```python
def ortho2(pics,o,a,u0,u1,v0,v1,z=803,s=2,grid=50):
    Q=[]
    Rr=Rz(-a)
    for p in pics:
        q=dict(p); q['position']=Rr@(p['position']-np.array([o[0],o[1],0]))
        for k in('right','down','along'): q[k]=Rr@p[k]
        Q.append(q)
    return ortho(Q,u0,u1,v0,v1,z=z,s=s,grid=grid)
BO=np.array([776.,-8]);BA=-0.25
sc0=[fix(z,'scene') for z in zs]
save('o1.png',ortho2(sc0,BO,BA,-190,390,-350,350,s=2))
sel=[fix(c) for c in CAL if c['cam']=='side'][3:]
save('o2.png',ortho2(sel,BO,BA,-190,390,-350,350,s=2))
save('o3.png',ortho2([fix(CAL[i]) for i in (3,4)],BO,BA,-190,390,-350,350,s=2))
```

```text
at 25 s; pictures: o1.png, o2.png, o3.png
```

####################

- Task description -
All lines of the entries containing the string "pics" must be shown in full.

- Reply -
def ortho2(pics,o,a,u0,u1,v0,v1,z=803,s=2,grid=50):
    for p in pics:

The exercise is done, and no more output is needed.